3 years ago

Effects of Ta2O5 Surface Modification by NH3 on the Electronic Structure of a Ru-Complex/N–Ta2O5 Hybrid Photocatalyst for Selective CO2 Reduction

Effects of Ta2O5 Surface Modification
by NH3 on the Electronic Structure of a Ru-Complex/N–Ta2O5 Hybrid Photocatalyst for Selective CO2 Reduction
Ryoji Asahi, Takeshi Morikawa, Nobuko Ohba, Shunsuke Sato, Tomiko M. Suzuki, Ryosuke Jinnouchi, Soichi Shirai
This work examined a Ru-complex/N–Ta2O5 (N–Ta2O5: nitrogen-doped Ta2O5) hybrid photocatalyst for CO2 reduction. In this material, electrons are transferred from the N–Ta2O5 to the Ru-complex in response to visible light irradiation, after which CO2 reduction occurs on the complex. N-doping is believed to produce an upward shift in the conduction band minimum (CBM) of the Ta2O5, thus allowing more efficient electron transfer, although the associated mechanism has not yet been fully understood. In the present study, the effects of NH3 adsorption (the most likely surface modification following nitrification) were examined using a combined experimental and theoretical approach. X-ray photoelectron spectroscopy data suggest that NH3 molecules are adsorbed on the N–Ta2O5 surface, and it is also evident that the photocatalytic activity of the Ru-complex/N–Ta2O5 is decreased by the removal of this adsorbed NH3. Calculations show that both the occupied and unoccupied orbital levels of Ta16O40(NH3)x clusters (x = 4, 8, 12, or 16) are shifted upward as x is increased. Theoretical analyses of Ru-complex/cluster hybrids demonstrate that the gap between the lowest unoccupied molecular orbital of the Ta16O40 moiety and the unoccupied orbitals of the Ru-complex in Ru-complex/Ta16O40(NH3)12 is much smaller than that in Ru-complex/Ta16O40. The highest occupied molecular orbital of [Ru-complex/Ta16O40] is evidently localized on the Ta16O40 moiety, whereas that of [Ru-complex/Ta16O40(NH3)12] is spread over both the Ta16O40 and Ru-complex.
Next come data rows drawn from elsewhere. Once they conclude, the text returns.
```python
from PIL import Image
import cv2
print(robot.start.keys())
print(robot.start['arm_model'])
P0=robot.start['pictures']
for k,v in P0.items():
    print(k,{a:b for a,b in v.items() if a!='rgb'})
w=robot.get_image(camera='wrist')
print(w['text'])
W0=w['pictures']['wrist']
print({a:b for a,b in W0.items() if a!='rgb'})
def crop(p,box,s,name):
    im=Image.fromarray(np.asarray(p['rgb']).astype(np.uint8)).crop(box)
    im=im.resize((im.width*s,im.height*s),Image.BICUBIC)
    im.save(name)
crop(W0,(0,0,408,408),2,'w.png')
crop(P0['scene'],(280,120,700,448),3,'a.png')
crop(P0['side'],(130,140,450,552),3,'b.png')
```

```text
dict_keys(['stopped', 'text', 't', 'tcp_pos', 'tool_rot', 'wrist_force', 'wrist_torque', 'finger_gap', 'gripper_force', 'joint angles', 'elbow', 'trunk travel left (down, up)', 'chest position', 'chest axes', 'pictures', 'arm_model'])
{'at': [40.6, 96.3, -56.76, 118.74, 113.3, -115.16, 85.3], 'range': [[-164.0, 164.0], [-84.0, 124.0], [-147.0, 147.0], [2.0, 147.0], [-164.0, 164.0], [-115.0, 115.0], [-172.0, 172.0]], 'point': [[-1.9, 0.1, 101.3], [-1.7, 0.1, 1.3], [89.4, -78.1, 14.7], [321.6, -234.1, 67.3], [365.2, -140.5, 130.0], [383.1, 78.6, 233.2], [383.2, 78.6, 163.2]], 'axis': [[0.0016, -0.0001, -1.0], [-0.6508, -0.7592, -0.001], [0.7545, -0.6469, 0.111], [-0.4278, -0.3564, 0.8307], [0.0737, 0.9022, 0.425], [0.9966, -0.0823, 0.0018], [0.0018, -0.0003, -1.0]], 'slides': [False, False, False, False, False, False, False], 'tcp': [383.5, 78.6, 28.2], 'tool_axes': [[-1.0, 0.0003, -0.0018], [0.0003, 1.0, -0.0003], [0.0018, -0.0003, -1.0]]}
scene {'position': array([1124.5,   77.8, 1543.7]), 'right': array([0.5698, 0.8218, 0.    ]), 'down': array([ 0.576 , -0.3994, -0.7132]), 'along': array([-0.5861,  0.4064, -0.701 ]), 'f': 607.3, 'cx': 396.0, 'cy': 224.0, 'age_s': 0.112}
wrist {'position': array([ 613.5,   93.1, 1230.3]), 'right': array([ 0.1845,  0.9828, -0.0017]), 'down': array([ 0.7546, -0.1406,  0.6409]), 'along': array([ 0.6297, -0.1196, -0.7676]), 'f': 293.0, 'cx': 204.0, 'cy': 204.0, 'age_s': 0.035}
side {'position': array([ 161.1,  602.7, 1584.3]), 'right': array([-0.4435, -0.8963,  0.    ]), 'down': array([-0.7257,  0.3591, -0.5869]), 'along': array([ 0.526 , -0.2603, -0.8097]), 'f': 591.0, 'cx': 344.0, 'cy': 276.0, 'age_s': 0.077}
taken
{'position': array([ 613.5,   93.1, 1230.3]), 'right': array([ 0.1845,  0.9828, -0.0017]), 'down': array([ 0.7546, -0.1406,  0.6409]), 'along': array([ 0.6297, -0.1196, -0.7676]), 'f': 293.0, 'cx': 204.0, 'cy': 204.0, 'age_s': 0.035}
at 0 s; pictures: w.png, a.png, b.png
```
These results indicate that the NH3 adsorption associated with N-doping can result in an upward shift of the CBM of Ta2O5. Additional calculations for Ta16O40–y(NH)y (y = 2, 4, 6, 8, or 10) suggest that the substitution of NH groups for oxygen atoms on the Ta2O5 surface may be responsible for the red shift in the adsorption band edge of the oxide but makes only a minor contribution to the upward shift of the CBM.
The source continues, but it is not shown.